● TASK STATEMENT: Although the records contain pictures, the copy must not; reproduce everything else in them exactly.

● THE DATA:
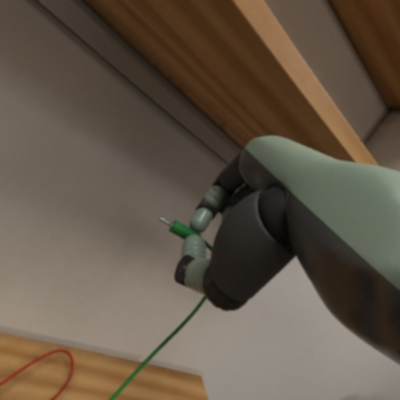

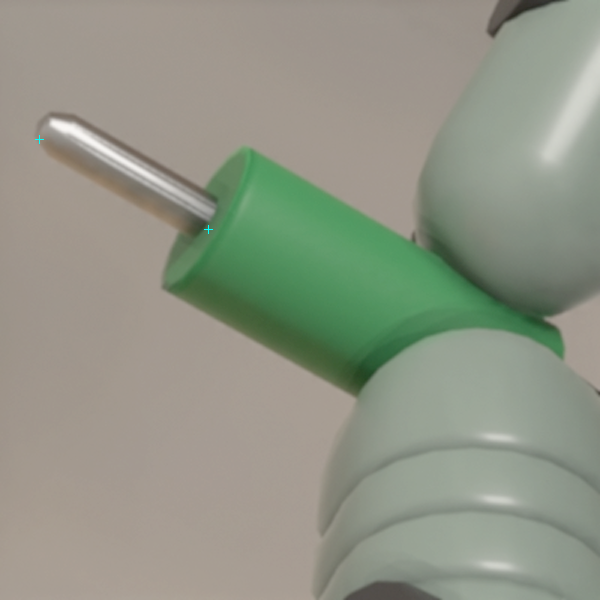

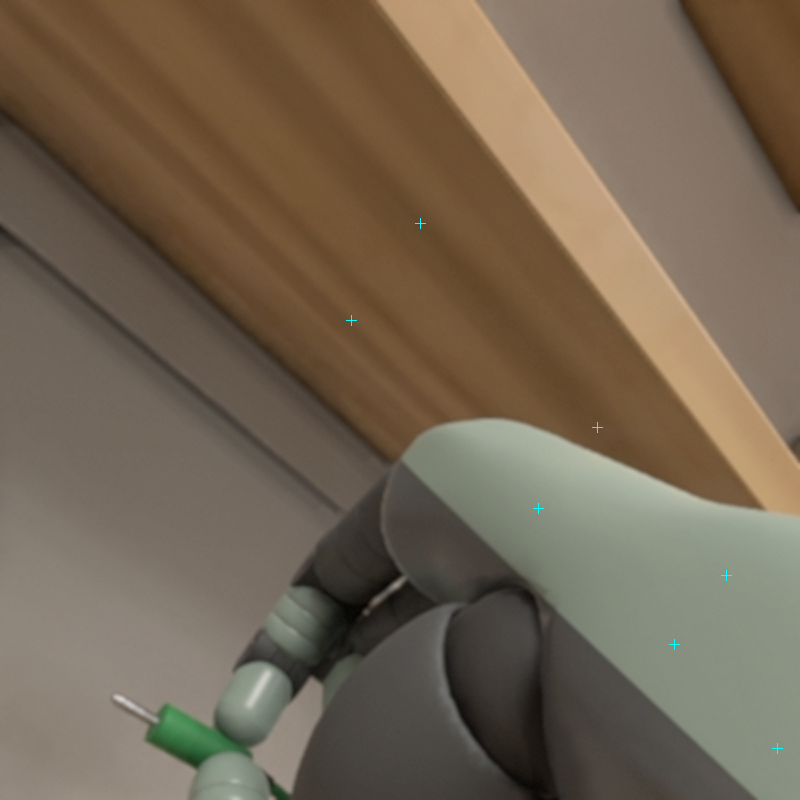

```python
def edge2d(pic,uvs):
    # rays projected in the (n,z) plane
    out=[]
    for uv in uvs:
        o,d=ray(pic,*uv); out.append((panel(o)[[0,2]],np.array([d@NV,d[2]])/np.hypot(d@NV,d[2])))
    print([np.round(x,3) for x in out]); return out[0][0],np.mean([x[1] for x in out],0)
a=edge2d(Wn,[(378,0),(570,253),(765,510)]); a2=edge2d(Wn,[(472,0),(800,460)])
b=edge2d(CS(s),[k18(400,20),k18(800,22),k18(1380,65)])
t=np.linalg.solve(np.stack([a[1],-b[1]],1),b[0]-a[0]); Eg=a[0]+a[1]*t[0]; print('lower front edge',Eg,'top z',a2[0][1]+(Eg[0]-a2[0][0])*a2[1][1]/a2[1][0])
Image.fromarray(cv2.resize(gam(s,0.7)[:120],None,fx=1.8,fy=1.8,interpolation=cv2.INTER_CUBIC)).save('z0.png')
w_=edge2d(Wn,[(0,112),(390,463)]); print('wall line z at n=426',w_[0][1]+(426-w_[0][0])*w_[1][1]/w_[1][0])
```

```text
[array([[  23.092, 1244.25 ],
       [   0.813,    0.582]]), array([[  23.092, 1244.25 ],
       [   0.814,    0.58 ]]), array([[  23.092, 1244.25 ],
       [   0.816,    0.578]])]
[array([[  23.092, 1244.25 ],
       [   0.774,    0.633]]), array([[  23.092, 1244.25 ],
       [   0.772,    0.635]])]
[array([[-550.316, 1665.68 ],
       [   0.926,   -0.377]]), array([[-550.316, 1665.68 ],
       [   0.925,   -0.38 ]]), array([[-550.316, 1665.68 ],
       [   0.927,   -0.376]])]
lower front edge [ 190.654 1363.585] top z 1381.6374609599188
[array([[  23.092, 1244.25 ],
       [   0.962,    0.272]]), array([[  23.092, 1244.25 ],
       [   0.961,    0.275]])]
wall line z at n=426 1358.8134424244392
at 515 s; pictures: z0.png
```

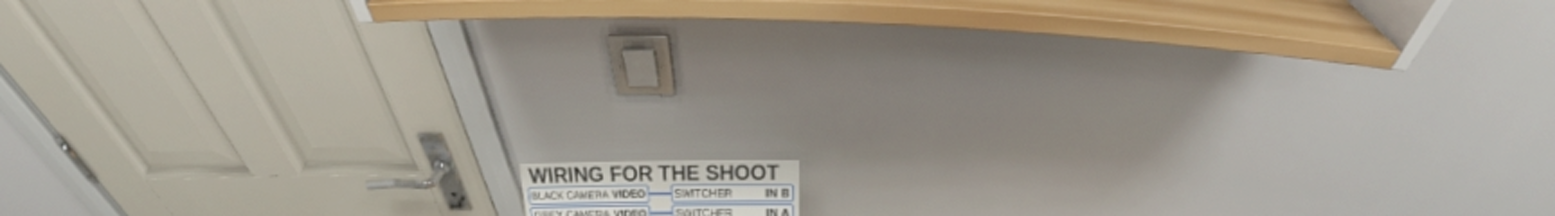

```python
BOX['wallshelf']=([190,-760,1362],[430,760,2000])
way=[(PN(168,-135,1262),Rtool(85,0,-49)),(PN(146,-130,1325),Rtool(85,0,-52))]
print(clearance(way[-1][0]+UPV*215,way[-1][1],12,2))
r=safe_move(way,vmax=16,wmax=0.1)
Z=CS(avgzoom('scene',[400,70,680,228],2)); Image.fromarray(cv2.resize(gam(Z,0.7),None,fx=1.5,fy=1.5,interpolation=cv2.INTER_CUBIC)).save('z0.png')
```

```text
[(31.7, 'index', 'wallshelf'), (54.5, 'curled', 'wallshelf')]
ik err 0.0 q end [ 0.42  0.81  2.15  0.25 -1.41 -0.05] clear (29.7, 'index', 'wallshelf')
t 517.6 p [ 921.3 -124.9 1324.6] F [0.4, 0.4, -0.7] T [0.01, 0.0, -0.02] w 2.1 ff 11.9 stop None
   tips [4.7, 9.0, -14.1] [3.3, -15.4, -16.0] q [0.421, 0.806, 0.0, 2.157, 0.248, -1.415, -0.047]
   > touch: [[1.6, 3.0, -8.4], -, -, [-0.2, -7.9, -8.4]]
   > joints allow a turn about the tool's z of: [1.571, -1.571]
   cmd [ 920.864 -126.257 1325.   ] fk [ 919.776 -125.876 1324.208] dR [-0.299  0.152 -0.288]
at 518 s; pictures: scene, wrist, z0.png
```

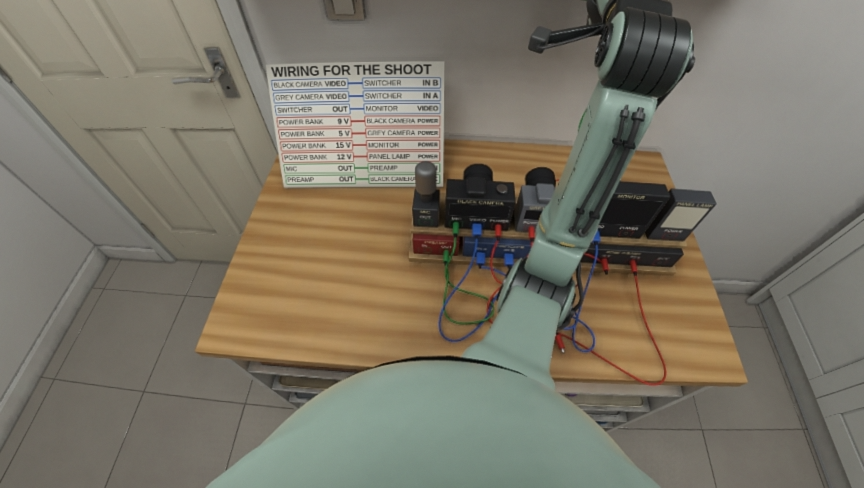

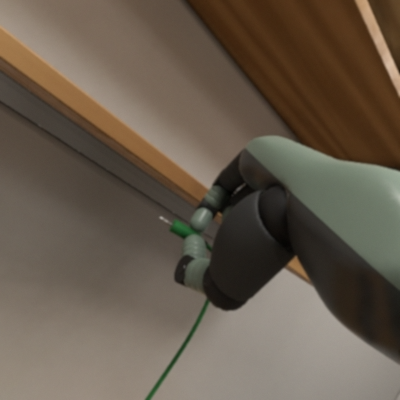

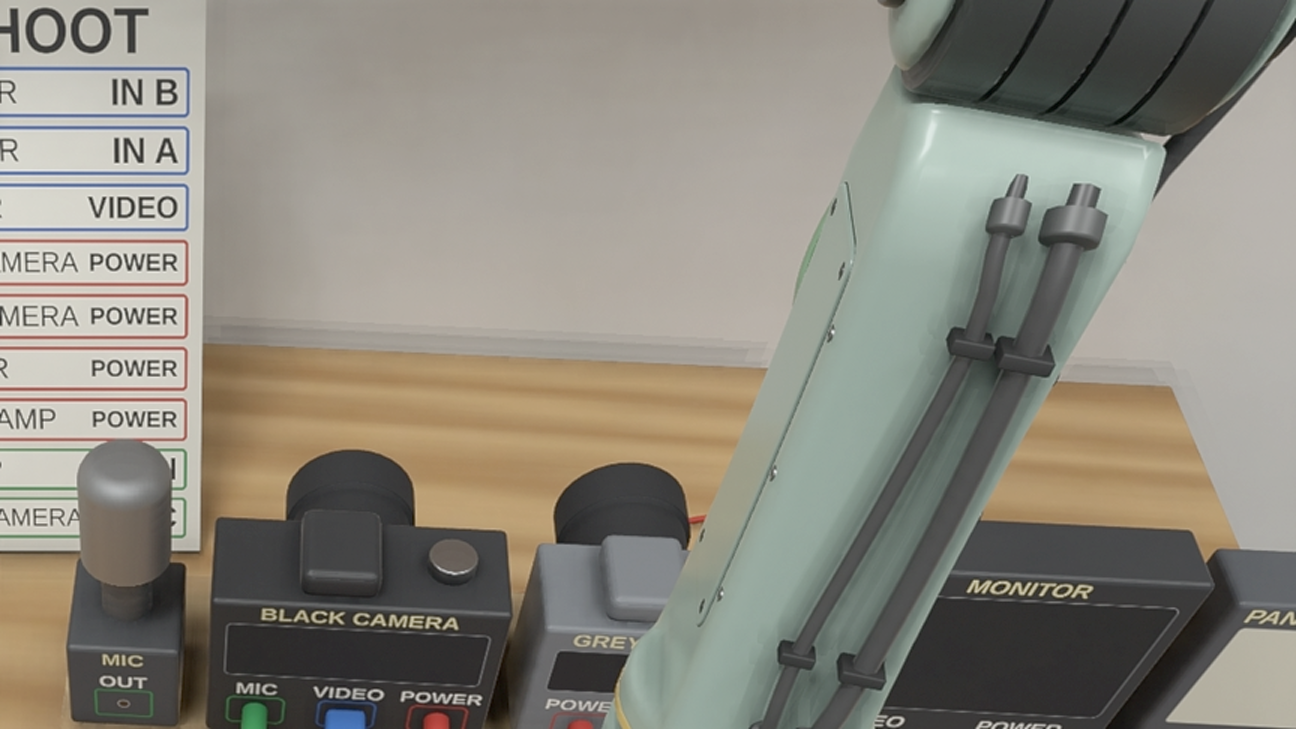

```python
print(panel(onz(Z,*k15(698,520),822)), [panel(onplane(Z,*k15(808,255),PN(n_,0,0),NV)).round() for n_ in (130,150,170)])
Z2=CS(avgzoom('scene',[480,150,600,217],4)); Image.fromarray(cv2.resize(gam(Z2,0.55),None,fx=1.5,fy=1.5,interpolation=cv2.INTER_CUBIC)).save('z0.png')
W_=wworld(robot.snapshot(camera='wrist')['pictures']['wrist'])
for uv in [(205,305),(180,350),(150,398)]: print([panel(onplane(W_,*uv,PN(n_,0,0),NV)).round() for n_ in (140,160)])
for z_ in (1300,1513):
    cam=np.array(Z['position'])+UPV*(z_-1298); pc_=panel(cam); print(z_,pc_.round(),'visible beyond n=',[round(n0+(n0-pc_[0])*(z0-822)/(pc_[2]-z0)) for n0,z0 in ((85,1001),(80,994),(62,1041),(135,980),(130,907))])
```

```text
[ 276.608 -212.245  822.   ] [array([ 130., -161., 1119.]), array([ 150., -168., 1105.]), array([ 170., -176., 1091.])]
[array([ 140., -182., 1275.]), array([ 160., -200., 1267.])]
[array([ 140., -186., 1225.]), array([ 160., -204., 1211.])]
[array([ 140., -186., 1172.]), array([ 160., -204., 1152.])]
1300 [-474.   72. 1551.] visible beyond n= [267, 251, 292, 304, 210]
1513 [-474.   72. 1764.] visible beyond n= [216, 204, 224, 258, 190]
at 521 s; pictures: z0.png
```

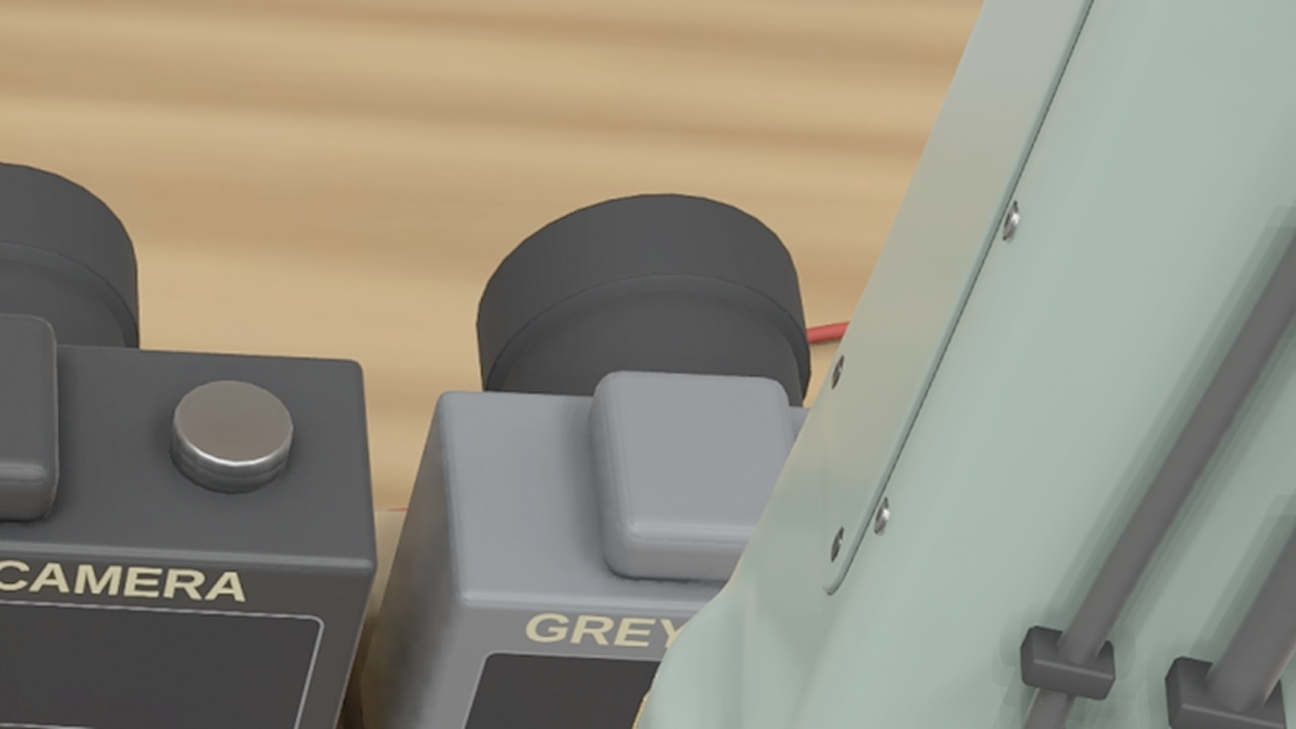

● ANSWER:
```python
def edge2d(pic,uvs):
    # rays projected in the (n,z) plane
    out=[]
    for uv in uvs:
        o,d=ray(pic,*uv); out.append((panel(o)[[0,2]],np.array([d@NV,d[2]])/np.hypot(d@NV,d[2])))
    print([np.round(x,3) for x in out]); return out[0][0],np.mean([x[1] for x in out],0)
a=edge2d(Wn,[(378,0),(570,253),(765,510)]); a2=edge2d(Wn,[(472,0),(800,460)])
b=edge2d(CS(s),[k18(400,20),k18(800,22),k18(1380,65)])
t=np.linalg.solve(np.stack([a[1],-b[1]],1),b[0]-a[0]); Eg=a[0]+a[1]*t[0]; print('lower front edge',Eg,'top z',a2[0][1]+(Eg[0]-a2[0][0])*a2[1][1]/a2[1][0])
Image.fromarray(cv2.resize(gam(s,0.7)[:120],None,fx=1.8,fy=1.8,interpolation=cv2.INTER_CUBIC)).save('z0.png')
w_=edge2d(Wn,[(0,112),(390,463)]); print('wall line z at n=426',w_[0][1]+(426-w_[0][0])*w_[1][1]/w_[1][0])
```

```text
[array([[  23.092, 1244.25 ],
       [   0.813,    0.582]]), array([[  23.092, 1244.25 ],
       [   0.814,    0.58 ]]), array([[  23.092, 1244.25 ],
       [   0.816,    0.578]])]
[array([[  23.092, 1244.25 ],
       [   0.774,    0.633]]), array([[  23.092, 1244.25 ],
       [   0.772,    0.635]])]
[array([[-550.316, 1665.68 ],
       [   0.926,   -0.377]]), array([[-550.316, 1665.68 ],
       [   0.925,   -0.38 ]]), array([[-550.316, 1665.68 ],
       [   0.927,   -0.376]])]
lower front edge [ 190.654 1363.585] top z 1381.6374609599188
[array([[  23.092, 1244.25 ],
       [   0.962,    0.272]]), array([[  23.092, 1244.25 ],
       [   0.961,    0.275]])]
wall line z at n=426 1358.8134424244392
at 515 s; pictures: z0.png
```


```python
BOX['wallshelf']=([190,-760,1362],[430,760,2000])
way=[(PN(168,-135,1262),Rtool(85,0,-49)),(PN(146,-130,1325),Rtool(85,0,-52))]
print(clearance(way[-1][0]+UPV*215,way[-1][1],12,2))
r=safe_move(way,vmax=16,wmax=0.1)
Z=CS(avgzoom('scene',[400,70,680,228],2)); Image.fromarray(cv2.resize(gam(Z,0.7),None,fx=1.5,fy=1.5,interpolation=cv2.INTER_CUBIC)).save('z0.png')
```

```text
[(31.7, 'index', 'wallshelf'), (54.5, 'curled', 'wallshelf')]
ik err 0.0 q end [ 0.42  0.81  2.15  0.25 -1.41 -0.05] clear (29.7, 'index', 'wallshelf')
t 517.6 p [ 921.3 -124.9 1324.6] F [0.4, 0.4, -0.7] T [0.01, 0.0, -0.02] w 2.1 ff 11.9 stop None
   tips [4.7, 9.0, -14.1] [3.3, -15.4, -16.0] q [0.421, 0.806, 0.0, 2.157, 0.248, -1.415, -0.047]
   > touch: [[1.6, 3.0, -8.4], -, -, [-0.2, -7.9, -8.4]]
   > joints allow a turn about the tool's z of: [1.571, -1.571]
   cmd [ 920.864 -126.257 1325.   ] fk [ 919.776 -125.876 1324.208] dR [-0.299  0.152 -0.288]
at 518 s; pictures: scene, wrist, z0.png
```




```python
print(panel(onz(Z,*k15(698,520),822)), [panel(onplane(Z,*k15(808,255),PN(n_,0,0),NV)).round() for n_ in (130,150,170)])
Z2=CS(avgzoom('scene',[480,150,600,217],4)); Image.fromarray(cv2.resize(gam(Z2,0.55),None,fx=1.5,fy=1.5,interpolation=cv2.INTER_CUBIC)).save('z0.png')
W_=wworld(robot.snapshot(camera='wrist')['pictures']['wrist'])
for uv in [(205,305),(180,350),(150,398)]: print([panel(onplane(W_,*uv,PN(n_,0,0),NV)).round() for n_ in (140,160)])
for z_ in (1300,1513):
    cam=np.array(Z['position'])+UPV*(z_-1298); pc_=panel(cam); print(z_,pc_.round(),'visible beyond n=',[round(n0+(n0-pc_[0])*(z0-822)/(pc_[2]-z0)) for n0,z0 in ((85,1001),(80,994),(62,1041),(135,980),(130,907))])
```

```text
[ 276.608 -212.245  822.   ] [array([ 130., -161., 1119.]), array([ 150., -168., 1105.]), array([ 170., -176., 1091.])]
[array([ 140., -182., 1275.]), array([ 160., -200., 1267.])]
[array([ 140., -186., 1225.]), array([ 160., -204., 1211.])]
[array([ 140., -186., 1172.]), array([ 160., -204., 1152.])]
1300 [-474.   72. 1551.] visible beyond n= [267, 251, 292, 304, 210]
1513 [-474.   72. 1764.] visible beyond n= [216, 204, 224, 258, 190]
at 521 s; pictures: z0.png
```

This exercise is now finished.